Editor's Note: The following article ran on the Wall Street Journal Web site on Monday Nov. 9.
U.S. manufacturing is finally on the mend — though as many factory bosses are quick to point out, when you’re in a hole this deep, everything looks up. That’s certainly true of capacity utilization.
The numbers show U.S. factories remain “grossly underutilized,” writes Daniel Meckstroth, chief economist of MAPI/Manufacturers Alliance, in a new report. Capacity utilization, which includes manufacturing, mining and utilities, has been hit hard in this recession, reaching 70.5% in September after being in the 80s for years. In the manufacturing sector, factory utilization for September ticked up to 68% — rising from a post World War II record low of 65% in June. Capacity utilization for manufacturing dropped like a rock in this recession, falling from 79% in December 2007. The problem, as Meckstroth notes, is that while any movement upward is welcome, there has to be a lot more growth to simply soak up all those idle machines and assembly lines.

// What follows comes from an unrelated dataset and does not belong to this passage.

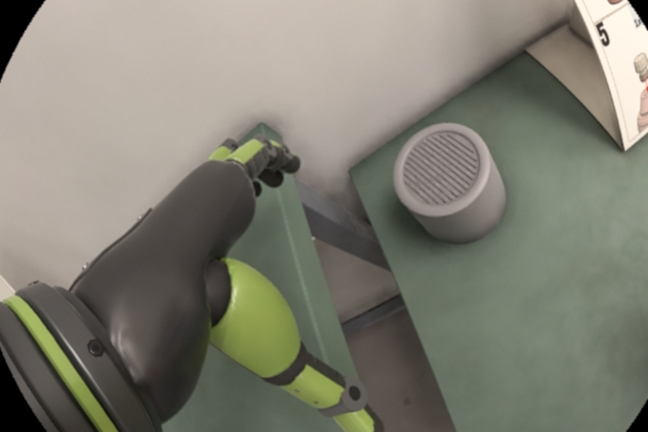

Looking beyond the headline number points to another sobering reality: Some industries were hit much harder than others — and therefore have further to go to get back to more normal utilization. Capacity utilization in primary metals plunged from 86% in December 2007 to 55% currently, mainly because of collapsing demand for some types of steel, while the utilization rate in the computer and peripherals industry fell to 58%, down from 83% in December 2007.